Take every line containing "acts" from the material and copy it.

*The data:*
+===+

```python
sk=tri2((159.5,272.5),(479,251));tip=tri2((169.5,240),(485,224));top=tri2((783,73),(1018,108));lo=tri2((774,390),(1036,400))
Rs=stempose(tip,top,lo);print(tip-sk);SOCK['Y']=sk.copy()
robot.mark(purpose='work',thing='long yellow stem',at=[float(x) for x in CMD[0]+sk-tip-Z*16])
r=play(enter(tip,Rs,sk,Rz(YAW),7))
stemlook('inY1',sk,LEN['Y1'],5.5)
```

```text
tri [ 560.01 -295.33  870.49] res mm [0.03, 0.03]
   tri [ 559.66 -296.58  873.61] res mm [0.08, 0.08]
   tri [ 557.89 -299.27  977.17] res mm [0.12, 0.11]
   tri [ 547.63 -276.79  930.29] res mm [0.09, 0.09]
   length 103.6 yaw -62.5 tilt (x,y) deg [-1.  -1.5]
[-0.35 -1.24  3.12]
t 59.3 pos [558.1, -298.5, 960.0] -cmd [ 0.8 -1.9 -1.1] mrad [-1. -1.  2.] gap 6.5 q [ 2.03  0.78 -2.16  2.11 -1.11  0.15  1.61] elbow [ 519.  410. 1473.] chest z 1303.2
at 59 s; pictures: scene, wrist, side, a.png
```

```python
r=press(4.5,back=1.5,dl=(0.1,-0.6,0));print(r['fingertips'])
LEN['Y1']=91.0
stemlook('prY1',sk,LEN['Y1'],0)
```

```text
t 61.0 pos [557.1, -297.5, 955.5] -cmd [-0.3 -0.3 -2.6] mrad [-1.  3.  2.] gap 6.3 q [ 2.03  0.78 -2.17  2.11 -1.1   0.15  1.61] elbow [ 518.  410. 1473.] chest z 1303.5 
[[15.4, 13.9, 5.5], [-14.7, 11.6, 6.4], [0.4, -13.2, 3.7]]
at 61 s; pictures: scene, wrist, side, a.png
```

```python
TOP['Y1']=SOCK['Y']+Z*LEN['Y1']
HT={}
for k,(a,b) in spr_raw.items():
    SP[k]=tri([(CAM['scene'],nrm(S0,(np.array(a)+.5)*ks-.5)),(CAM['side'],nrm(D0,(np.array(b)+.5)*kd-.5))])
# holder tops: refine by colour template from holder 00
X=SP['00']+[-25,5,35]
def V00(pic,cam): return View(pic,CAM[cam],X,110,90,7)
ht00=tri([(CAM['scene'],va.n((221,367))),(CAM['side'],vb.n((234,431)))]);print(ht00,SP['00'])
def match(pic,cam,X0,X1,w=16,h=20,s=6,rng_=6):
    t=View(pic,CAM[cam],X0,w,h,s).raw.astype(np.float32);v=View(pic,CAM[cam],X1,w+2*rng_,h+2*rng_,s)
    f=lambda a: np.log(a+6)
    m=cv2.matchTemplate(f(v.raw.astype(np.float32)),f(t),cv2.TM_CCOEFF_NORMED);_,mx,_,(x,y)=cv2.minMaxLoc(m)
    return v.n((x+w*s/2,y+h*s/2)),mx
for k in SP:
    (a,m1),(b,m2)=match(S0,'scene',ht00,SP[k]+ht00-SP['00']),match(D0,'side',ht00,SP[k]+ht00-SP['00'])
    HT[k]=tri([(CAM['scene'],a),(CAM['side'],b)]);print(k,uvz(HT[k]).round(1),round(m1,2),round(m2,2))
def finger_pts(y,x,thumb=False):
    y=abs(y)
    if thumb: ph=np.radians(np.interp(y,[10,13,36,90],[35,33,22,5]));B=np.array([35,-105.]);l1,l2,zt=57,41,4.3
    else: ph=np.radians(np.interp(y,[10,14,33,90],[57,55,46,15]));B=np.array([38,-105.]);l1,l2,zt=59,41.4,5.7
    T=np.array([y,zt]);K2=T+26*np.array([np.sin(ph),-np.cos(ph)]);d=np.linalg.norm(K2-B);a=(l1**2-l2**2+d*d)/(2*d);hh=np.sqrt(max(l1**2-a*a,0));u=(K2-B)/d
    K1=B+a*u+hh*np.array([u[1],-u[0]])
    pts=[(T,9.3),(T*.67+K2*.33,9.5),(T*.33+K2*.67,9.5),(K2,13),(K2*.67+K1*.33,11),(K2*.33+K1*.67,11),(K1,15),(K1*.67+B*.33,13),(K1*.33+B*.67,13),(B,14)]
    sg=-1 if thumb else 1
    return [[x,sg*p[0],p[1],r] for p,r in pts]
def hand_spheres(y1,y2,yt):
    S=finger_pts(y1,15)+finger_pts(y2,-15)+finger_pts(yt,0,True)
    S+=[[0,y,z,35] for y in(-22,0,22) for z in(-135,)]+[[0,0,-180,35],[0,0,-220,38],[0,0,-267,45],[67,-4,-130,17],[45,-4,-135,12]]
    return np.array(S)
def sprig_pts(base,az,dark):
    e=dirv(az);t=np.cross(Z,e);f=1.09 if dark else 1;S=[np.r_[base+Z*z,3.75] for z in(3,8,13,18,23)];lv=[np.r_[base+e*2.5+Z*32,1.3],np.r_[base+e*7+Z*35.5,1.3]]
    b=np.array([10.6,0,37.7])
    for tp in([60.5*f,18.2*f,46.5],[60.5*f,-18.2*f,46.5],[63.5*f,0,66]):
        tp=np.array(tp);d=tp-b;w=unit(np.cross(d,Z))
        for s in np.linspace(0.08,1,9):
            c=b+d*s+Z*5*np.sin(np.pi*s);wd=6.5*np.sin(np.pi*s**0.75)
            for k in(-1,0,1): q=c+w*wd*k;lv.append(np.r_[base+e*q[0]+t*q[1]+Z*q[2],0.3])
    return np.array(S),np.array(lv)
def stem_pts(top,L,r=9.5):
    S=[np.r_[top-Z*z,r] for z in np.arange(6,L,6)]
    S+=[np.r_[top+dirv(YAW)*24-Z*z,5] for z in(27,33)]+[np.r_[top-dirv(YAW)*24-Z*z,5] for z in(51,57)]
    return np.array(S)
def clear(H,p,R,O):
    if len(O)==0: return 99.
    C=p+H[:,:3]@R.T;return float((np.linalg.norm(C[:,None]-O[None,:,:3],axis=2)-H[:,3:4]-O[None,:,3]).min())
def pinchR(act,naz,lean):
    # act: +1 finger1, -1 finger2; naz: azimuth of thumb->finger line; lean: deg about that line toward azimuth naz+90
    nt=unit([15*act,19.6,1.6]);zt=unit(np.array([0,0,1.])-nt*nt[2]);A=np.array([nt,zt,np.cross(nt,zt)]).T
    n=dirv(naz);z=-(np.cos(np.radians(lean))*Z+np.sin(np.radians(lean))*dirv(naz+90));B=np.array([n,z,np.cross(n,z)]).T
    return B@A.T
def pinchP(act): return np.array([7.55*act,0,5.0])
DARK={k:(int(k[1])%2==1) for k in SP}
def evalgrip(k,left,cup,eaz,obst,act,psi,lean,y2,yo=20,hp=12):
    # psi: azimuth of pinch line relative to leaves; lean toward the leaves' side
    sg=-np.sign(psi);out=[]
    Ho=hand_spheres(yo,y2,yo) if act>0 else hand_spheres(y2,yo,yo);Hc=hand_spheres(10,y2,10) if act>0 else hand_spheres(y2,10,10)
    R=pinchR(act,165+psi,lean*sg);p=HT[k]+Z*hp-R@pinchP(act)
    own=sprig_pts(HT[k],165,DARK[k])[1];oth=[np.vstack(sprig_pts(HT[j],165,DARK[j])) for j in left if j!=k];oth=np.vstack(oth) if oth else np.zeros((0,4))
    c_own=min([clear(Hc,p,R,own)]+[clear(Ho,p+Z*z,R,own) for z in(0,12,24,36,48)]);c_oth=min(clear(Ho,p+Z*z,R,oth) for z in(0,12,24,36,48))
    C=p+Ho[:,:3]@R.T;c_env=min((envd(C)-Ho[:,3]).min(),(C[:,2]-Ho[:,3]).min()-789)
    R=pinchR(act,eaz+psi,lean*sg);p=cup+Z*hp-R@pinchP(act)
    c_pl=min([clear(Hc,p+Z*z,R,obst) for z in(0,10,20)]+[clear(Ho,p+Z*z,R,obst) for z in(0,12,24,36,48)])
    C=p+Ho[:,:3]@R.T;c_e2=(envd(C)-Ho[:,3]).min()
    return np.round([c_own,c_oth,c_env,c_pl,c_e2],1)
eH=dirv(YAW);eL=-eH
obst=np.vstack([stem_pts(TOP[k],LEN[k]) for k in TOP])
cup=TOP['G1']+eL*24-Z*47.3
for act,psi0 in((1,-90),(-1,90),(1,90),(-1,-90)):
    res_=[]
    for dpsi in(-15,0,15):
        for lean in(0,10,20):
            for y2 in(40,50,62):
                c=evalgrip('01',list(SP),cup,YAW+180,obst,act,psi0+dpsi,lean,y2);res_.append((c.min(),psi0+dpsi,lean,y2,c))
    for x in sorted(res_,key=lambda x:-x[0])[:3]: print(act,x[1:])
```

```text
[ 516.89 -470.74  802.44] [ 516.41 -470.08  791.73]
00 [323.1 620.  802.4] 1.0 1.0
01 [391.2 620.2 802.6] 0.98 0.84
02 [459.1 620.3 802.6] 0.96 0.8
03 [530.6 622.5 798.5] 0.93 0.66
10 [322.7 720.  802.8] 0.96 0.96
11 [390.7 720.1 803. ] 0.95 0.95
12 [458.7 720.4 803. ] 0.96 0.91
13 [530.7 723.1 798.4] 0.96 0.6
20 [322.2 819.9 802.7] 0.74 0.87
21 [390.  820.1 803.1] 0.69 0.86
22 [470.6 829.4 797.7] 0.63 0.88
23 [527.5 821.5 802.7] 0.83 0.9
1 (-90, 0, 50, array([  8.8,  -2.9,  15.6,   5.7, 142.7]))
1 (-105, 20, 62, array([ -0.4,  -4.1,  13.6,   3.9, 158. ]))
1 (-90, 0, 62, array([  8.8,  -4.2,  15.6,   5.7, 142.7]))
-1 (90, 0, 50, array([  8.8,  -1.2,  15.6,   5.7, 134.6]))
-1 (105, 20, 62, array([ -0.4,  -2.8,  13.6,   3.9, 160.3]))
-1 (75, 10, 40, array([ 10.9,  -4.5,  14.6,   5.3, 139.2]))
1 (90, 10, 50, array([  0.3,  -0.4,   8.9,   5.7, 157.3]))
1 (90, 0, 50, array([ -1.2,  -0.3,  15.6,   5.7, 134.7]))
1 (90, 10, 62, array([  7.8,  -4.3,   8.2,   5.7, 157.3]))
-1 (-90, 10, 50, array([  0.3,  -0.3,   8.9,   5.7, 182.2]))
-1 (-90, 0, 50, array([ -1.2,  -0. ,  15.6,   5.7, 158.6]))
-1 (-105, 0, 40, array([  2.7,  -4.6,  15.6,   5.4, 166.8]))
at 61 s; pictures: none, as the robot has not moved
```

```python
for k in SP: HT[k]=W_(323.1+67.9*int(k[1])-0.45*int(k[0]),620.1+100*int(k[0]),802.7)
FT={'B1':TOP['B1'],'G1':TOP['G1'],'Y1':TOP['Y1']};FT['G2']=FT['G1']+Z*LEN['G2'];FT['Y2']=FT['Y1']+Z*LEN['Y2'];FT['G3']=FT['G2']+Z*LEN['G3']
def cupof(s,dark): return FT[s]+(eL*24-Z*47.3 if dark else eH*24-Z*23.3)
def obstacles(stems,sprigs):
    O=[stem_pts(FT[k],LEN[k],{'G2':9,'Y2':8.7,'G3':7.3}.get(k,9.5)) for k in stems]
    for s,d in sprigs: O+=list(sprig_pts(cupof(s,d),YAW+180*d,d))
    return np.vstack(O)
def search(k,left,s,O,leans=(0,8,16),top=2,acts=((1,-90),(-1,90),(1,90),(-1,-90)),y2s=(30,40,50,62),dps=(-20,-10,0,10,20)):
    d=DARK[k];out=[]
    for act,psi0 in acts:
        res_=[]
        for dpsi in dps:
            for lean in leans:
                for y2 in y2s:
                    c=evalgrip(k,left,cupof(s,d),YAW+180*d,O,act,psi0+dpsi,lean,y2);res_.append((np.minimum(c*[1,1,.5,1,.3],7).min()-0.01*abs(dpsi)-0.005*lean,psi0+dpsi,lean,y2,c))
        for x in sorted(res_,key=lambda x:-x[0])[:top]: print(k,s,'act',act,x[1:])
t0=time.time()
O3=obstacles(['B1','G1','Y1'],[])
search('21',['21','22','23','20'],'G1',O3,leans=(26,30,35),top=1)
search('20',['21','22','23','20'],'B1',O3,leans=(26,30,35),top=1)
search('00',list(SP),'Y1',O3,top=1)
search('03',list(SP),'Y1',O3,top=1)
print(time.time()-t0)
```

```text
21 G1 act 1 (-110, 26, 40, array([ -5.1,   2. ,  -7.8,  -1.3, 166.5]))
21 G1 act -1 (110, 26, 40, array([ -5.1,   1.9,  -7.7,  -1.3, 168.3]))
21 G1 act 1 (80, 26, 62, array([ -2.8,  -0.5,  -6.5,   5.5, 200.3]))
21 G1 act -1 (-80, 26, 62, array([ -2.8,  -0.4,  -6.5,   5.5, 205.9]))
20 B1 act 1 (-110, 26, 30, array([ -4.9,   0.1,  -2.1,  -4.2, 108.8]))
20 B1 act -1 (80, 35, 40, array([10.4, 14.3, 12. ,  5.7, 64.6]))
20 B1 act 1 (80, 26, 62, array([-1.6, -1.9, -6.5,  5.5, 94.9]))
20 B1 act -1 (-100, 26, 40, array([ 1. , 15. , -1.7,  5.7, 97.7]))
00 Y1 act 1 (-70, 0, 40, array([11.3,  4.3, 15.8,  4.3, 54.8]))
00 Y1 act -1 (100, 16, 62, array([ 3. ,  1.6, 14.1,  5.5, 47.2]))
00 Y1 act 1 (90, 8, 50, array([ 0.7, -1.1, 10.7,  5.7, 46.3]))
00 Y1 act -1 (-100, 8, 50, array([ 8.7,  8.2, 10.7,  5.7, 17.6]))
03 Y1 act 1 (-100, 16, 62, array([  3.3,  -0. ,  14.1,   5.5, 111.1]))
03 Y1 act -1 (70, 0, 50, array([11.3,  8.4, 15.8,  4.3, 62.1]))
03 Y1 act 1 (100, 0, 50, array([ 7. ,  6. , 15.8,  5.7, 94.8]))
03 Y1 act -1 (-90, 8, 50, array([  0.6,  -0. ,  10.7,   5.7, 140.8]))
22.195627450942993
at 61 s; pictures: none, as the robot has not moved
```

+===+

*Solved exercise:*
def search(k,left,s,O,leans=(0,8,16),top=2,acts=((1,-90),(-1,90),(1,90),(-1,-90)),y2s=(30,40,50,62),dps=(-20,-10,0,10,20)):
    for act,psi0 in acts:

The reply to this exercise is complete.